PEDRO ALEXANDRE SANCHES
DA REDAÇÃO

Parece o próprio paraíso na Terra o almanaque de Baby Consuelo, ops, do Brasil. Em 846 quilômetros e 202 páginas, ela só faz transbordar de felicidade, receber lições de vida, chorar de emoção e comemorar até dificuldades como coxas distendidas. Logo de início, Baby vive um dilema: deve ser cósmica ou telúrica?
Traduzindo: deve ser mais ar ou mais terra? Traduzindo mais ainda: deve continuar espiritual como diz ser por natureza ou se apegar à matéria, cuidando do cansaço incontrolável e das bolhas que estouram em seus pés?
Nós, que pensávamos que Baby fosse a um só tempo cósmica e telúrica, nos surpreendemos com o dilema.
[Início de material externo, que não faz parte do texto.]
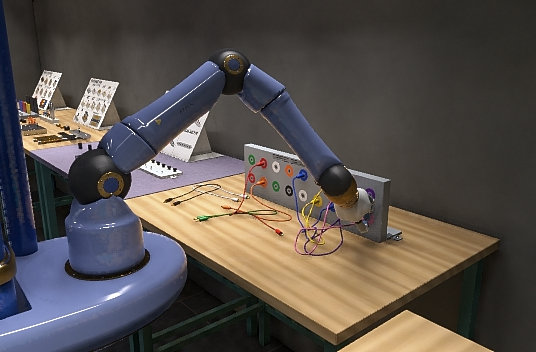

Quase suspeitamos que ela seja, na verdade, barbitúrica.
As dúvidas não duram muito, claro, e logo Baby está novamente admirada com a sincronicidade do universo, que conspira a nosso favor em qualquer circunstância.
A neoescritora conspira, assim, com a corrente filosófico-literária de Paulo Coelho. Ainda que, como afirma, não tenha aprendido com ele o caminho de Santiago, uma coisa é certa: aprendeu, com o mago, o caminho da mina de ouro de um filão de público esotérico e ávido por ensinamentos e psicologia de almanaque.
Se vai funcionar, são outros quinhentos, mas, esperta que é, Baby se garante pelas tabelas. Fofoqueira, não deixa de revelar detalhes picantes de seu rompimento com Pepeu Gomes, ex-marido e parceiro.
Sutil, Baby admite, com muito carinho, que foi ela quem deu um pontapé no pai de todos aqueles filhos de nome esquisito e que o mesmo reluta em soltar a grana das crianças.
Mais: Pepeu andou brecando sua carreira musical, iniciada junto aos geniais Novos Baianos nos anos 60. Mas ela mesma admite boa parcela de culpa no negócio.
É aí, e não na enchente de esoterismo que incha o tal ``Peregrina", que Baby abre o jogo: a cantora se perdeu no furor da mística.
E o Brasil perdeu uma roqueira-sambista de estirpe, criadora vocal de clássicos como o dueto com Ademilde Fonseca em ``Apanhei-te Cavaquinho", o choro ``Brasileirinho", de Waldir Azevedo, e a festa de ``A Menina Dança" dos Novos Baianos.
A nós, agora empapuçados das nuvens de esoterismo de ``Peregrina", resta-nos esperar por Baby do Brasil, a cantora, renascida nos pedregulhos de Santiago.